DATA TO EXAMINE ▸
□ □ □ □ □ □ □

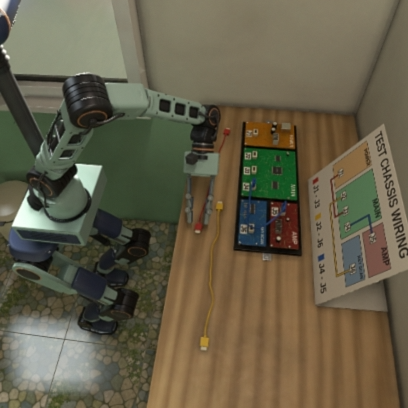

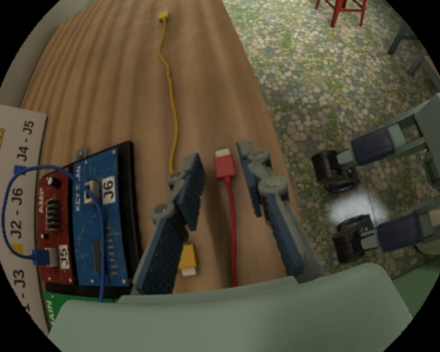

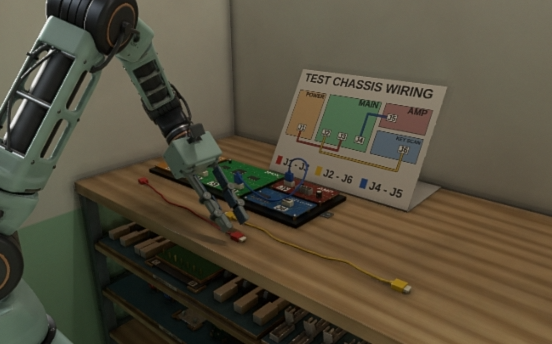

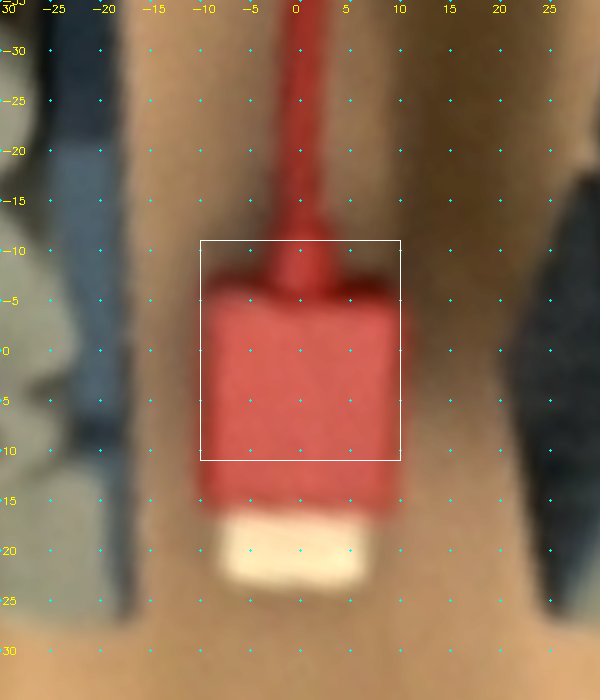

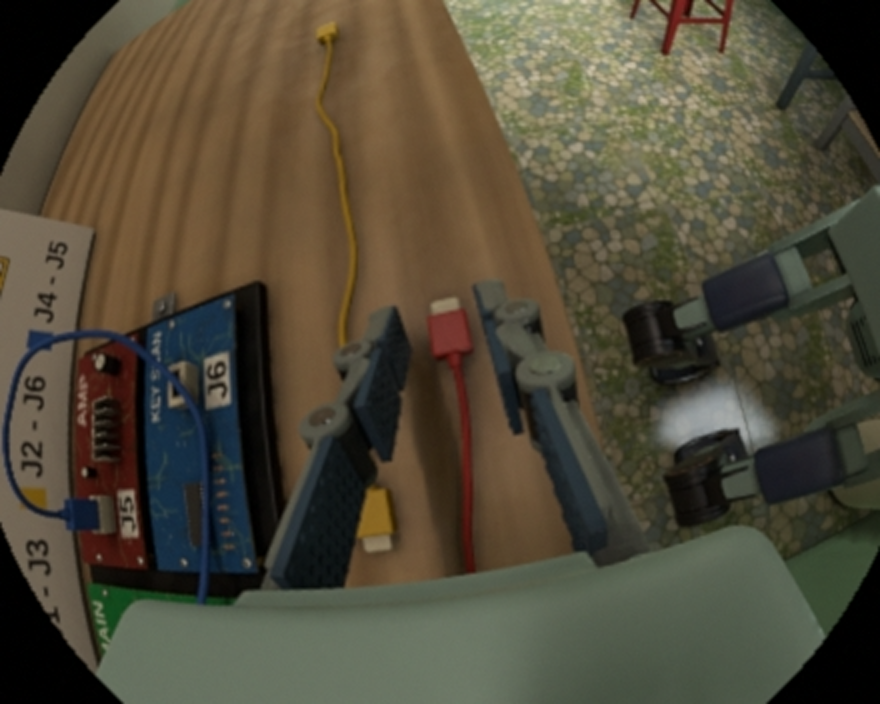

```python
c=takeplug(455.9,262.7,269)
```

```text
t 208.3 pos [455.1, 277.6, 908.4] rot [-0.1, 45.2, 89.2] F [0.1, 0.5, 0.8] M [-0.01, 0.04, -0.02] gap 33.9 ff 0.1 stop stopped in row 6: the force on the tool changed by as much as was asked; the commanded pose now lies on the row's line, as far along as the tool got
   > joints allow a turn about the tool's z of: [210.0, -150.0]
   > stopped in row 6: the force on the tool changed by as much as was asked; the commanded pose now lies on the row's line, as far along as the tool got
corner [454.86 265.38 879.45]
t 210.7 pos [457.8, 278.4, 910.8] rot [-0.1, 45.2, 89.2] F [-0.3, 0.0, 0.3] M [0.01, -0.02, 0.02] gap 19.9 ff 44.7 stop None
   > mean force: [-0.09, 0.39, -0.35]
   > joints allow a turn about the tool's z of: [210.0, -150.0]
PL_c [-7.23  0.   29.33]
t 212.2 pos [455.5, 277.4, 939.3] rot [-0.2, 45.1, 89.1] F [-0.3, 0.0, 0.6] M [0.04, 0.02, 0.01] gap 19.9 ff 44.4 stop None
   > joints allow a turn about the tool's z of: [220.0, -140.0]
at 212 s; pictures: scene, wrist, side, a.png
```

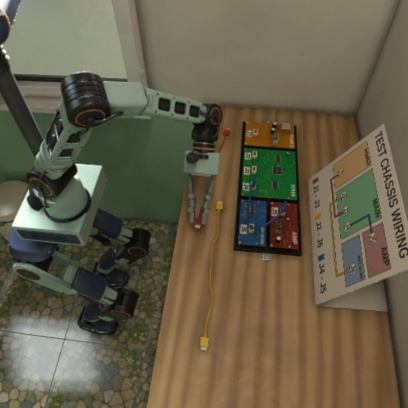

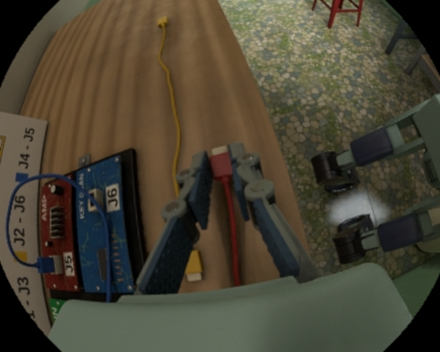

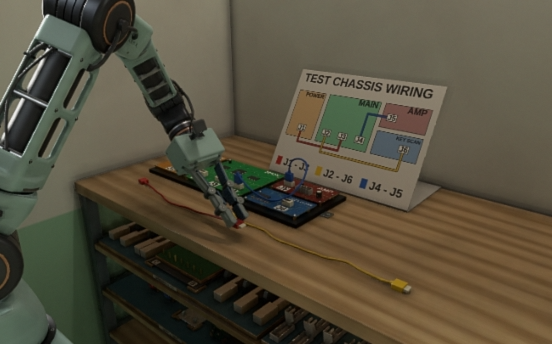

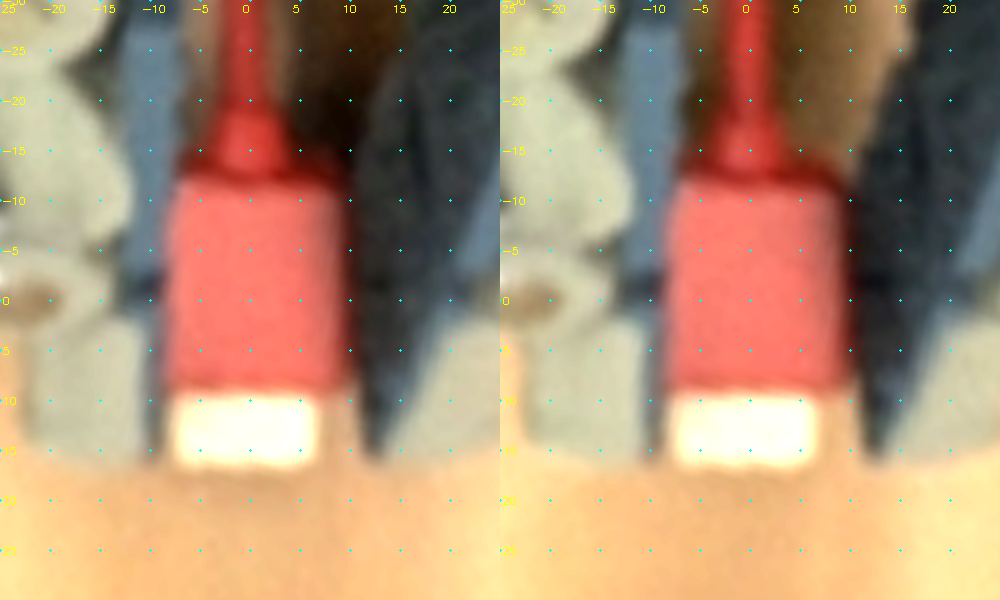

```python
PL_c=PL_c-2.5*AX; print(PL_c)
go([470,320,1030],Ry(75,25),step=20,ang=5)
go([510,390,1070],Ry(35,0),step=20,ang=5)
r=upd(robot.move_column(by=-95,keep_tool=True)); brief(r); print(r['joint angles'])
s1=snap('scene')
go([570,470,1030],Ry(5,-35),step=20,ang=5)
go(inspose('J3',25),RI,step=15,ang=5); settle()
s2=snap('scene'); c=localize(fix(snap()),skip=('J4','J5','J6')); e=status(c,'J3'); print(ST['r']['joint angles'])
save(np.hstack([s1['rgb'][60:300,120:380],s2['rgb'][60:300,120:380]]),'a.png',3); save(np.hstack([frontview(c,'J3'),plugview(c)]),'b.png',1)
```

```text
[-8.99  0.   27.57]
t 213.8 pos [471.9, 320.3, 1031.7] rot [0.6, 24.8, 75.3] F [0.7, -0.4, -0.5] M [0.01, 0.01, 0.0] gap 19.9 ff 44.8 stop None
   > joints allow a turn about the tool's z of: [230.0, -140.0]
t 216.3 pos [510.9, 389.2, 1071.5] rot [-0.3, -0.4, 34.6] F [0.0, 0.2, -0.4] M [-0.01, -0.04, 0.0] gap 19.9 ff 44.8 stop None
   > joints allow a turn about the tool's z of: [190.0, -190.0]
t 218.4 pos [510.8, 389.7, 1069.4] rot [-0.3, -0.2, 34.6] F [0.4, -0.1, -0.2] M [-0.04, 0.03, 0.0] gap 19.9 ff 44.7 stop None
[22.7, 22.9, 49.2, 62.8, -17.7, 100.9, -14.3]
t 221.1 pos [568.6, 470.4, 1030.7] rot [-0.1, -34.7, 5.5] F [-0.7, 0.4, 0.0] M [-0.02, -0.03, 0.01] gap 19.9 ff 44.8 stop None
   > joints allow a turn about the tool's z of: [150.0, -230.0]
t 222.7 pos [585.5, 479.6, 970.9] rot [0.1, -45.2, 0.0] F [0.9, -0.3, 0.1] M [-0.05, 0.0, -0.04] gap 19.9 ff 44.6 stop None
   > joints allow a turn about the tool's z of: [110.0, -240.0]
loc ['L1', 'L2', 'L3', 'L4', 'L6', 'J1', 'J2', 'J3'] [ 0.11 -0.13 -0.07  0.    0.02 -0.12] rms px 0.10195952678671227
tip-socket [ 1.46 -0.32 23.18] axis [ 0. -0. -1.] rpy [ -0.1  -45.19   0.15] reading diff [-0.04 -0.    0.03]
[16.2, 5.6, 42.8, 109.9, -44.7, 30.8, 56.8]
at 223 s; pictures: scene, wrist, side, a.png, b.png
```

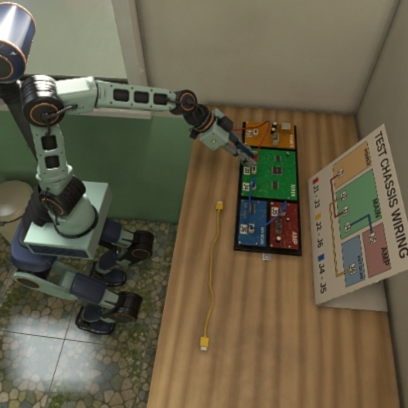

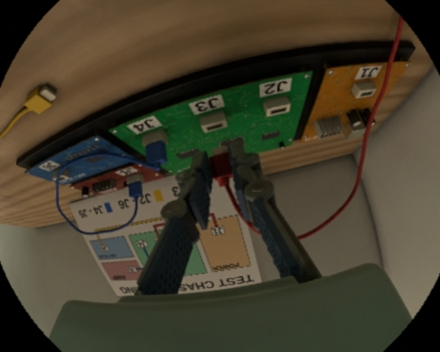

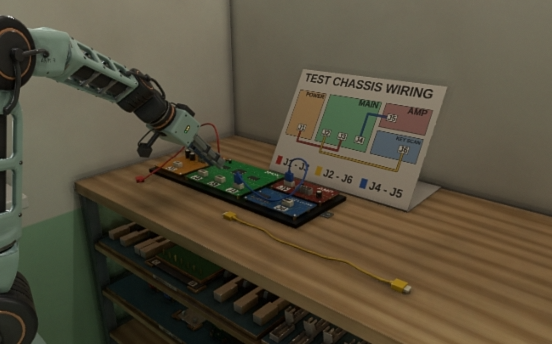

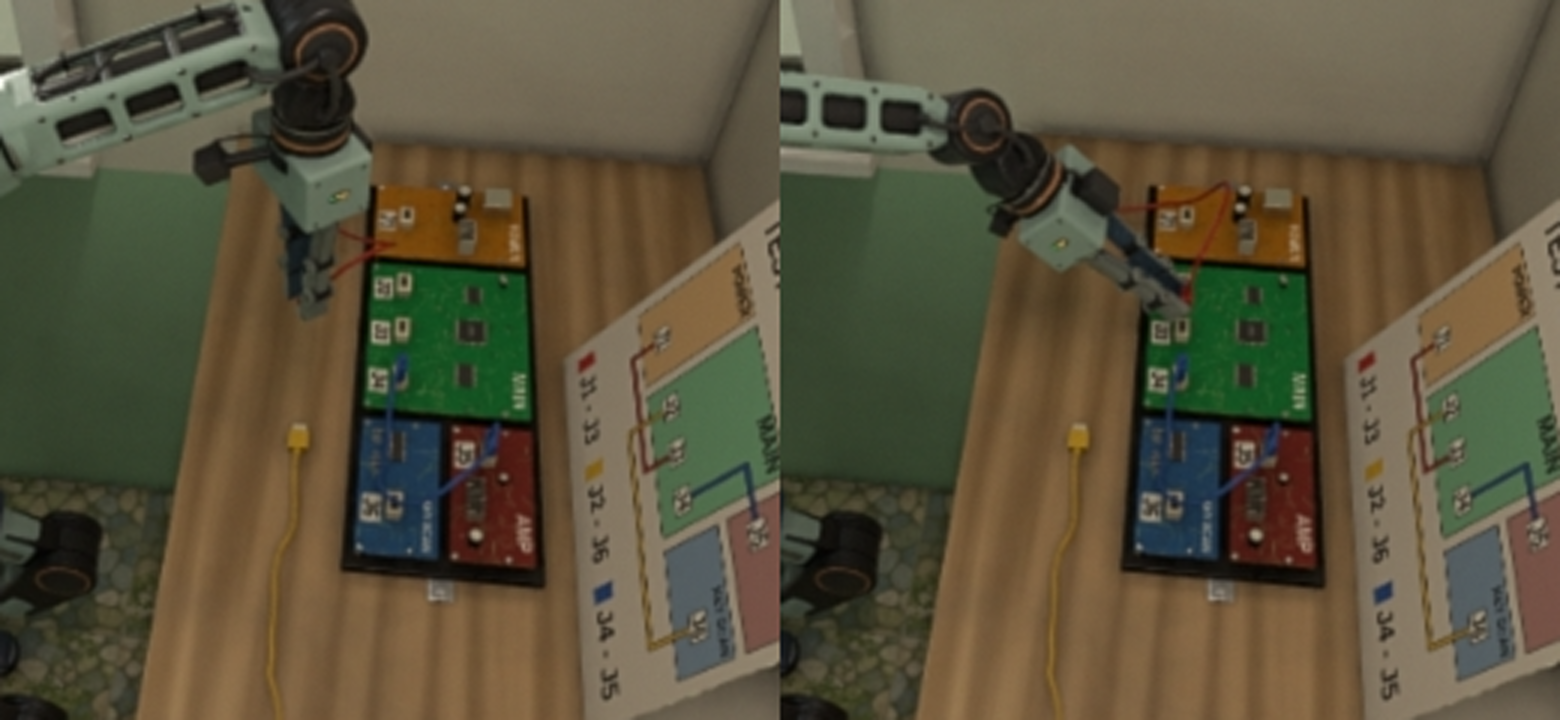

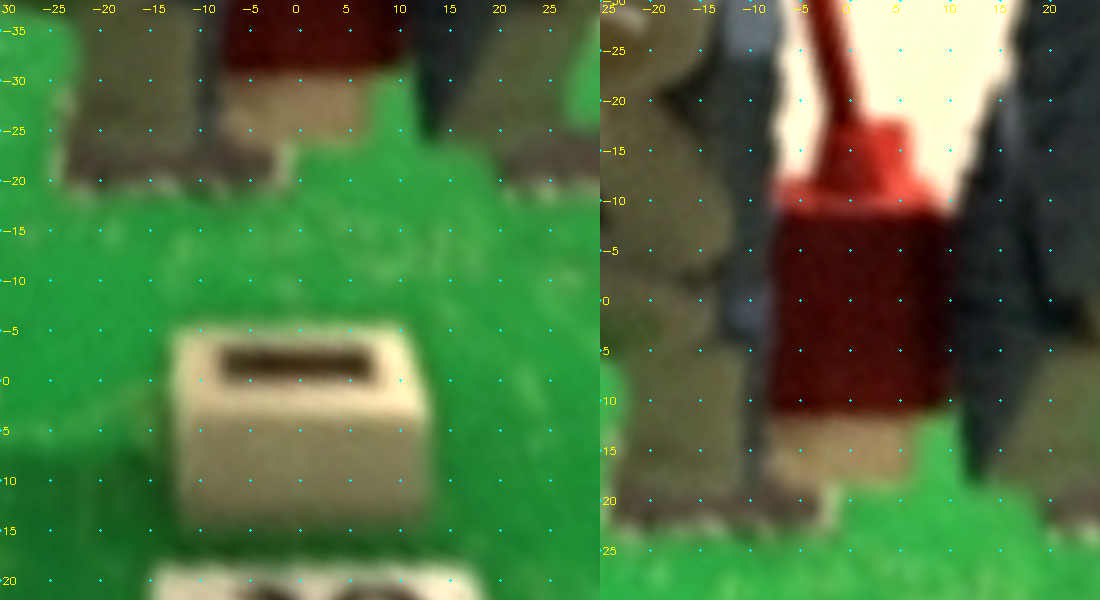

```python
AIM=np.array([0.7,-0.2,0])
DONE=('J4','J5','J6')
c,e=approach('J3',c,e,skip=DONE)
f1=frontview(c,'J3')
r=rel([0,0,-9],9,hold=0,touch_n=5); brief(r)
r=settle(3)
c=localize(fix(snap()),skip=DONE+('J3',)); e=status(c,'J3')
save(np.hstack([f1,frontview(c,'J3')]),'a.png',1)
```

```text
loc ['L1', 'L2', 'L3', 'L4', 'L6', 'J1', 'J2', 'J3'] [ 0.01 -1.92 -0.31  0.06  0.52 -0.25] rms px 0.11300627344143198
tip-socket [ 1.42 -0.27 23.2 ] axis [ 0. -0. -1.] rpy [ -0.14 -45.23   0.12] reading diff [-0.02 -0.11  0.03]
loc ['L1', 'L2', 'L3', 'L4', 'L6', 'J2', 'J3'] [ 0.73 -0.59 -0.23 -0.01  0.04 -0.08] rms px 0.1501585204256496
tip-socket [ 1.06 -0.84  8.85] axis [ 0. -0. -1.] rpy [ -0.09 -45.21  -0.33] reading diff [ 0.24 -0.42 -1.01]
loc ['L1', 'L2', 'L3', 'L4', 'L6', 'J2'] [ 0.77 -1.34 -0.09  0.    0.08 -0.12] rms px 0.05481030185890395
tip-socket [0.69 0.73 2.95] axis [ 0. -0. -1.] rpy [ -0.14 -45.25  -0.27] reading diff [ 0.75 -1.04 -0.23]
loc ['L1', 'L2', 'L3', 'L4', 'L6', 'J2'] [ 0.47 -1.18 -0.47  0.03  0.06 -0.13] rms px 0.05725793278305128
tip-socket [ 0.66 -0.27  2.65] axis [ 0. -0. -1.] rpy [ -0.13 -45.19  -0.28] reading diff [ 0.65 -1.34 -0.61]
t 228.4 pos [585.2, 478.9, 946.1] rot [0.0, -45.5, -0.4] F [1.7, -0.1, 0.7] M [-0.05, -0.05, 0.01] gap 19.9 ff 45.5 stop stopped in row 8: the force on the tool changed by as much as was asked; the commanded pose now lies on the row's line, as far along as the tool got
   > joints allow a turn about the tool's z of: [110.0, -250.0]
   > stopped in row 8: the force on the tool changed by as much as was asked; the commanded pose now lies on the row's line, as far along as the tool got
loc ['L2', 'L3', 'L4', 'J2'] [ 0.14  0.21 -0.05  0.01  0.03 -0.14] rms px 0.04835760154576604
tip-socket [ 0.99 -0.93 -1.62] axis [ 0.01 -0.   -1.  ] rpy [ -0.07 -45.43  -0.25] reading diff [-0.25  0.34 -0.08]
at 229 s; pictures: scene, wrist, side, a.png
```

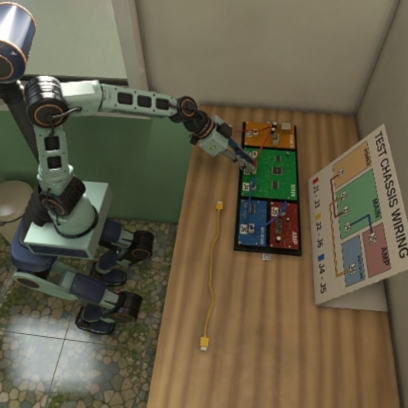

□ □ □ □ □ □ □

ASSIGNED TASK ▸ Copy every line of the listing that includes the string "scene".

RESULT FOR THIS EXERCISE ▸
at 212 s; pictures: scene, wrist, side, a.png
s1=snap('scene')
s2=snap('scene'); c=localize(fix(snap()),skip=('J4','J5','J6')); e=status(c,'J3'); print(ST['r']['joint angles'])
at 223 s; pictures: scene, wrist, side, a.png, b.png
at 229 s; pictures: scene, wrist, side, a.png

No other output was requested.